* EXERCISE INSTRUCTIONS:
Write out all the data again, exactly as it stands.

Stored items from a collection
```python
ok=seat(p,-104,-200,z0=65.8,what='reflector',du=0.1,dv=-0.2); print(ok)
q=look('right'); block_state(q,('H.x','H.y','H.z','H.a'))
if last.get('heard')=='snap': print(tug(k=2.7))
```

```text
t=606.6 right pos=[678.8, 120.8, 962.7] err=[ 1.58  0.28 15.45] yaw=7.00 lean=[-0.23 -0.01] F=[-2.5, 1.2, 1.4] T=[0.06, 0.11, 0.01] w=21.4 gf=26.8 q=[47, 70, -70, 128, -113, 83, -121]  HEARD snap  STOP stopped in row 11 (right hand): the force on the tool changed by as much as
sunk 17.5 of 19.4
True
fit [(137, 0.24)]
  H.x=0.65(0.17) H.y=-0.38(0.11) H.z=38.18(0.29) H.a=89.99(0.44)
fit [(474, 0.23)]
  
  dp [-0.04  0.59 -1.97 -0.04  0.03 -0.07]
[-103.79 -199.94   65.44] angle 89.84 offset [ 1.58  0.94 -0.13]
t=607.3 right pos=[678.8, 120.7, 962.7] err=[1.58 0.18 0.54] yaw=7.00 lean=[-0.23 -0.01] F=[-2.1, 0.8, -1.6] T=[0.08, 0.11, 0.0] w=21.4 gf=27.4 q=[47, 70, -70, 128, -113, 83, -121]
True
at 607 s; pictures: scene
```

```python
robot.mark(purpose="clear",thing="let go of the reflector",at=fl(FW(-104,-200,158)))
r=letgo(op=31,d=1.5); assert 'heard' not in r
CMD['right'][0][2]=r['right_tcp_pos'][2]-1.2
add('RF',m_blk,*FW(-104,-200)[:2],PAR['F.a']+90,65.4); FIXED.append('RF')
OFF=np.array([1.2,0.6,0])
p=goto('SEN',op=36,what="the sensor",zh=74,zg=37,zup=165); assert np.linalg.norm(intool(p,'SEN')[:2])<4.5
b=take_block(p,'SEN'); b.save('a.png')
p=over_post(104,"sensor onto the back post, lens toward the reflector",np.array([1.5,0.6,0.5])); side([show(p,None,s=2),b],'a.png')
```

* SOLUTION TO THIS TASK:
```python
ok=seat(p,-104,-200,z0=65.8,what='reflector',du=0.1,dv=-0.2); print(ok)
q=look('right'); block_state(q,('H.x','H.y','H.z','H.a'))
if last.get('heard')=='snap': print(tug(k=2.7))
```

```text
t=606.6 right pos=[678.8, 120.8, 962.7] err=[ 1.58  0.28 15.45] yaw=7.00 lean=[-0.23 -0.01] F=[-2.5, 1.2, 1.4] T=[0.06, 0.11, 0.01] w=21.4 gf=26.8 q=[47, 70, -70, 128, -113, 83, -121]  HEARD snap  STOP stopped in row 11 (right hand): the force on the tool changed by as much as
sunk 17.5 of 19.4
True
fit [(137, 0.24)]
  H.x=0.65(0.17) H.y=-0.38(0.11) H.z=38.18(0.29) H.a=89.99(0.44)
fit [(474, 0.23)]
  
  dp [-0.04  0.59 -1.97 -0.04  0.03 -0.07]
[-103.79 -199.94   65.44] angle 89.84 offset [ 1.58  0.94 -0.13]
t=607.3 right pos=[678.8, 120.7, 962.7] err=[1.58 0.18 0.54] yaw=7.00 lean=[-0.23 -0.01] F=[-2.1, 0.8, -1.6] T=[0.08, 0.11, 0.0] w=21.4 gf=27.4 q=[47, 70, -70, 128, -113, 83, -121]
True
at 607 s; pictures: scene
```

```python
robot.mark(purpose="clear",thing="let go of the reflector",at=fl(FW(-104,-200,158)))
r=letgo(op=31,d=1.5); assert 'heard' not in r
CMD['right'][0][2]=r['right_tcp_pos'][2]-1.2
add('RF',m_blk,*FW(-104,-200)[:2],PAR['F.a']+90,65.4); FIXED.append('RF')
OFF=np.array([1.2,0.6,0])
p=goto('SEN',op=36,what="the sensor",zh=74,zg=37,zup=165); assert np.linalg.norm(intool(p,'SEN')[:2])<4.5
b=take_block(p,'SEN'); b.save('a.png')
p=over_post(104,"sensor onto the back post, lens toward the reflector",np.array([1.5,0.6,0.5])); side([show(p,None,s=2),b],'a.png')
```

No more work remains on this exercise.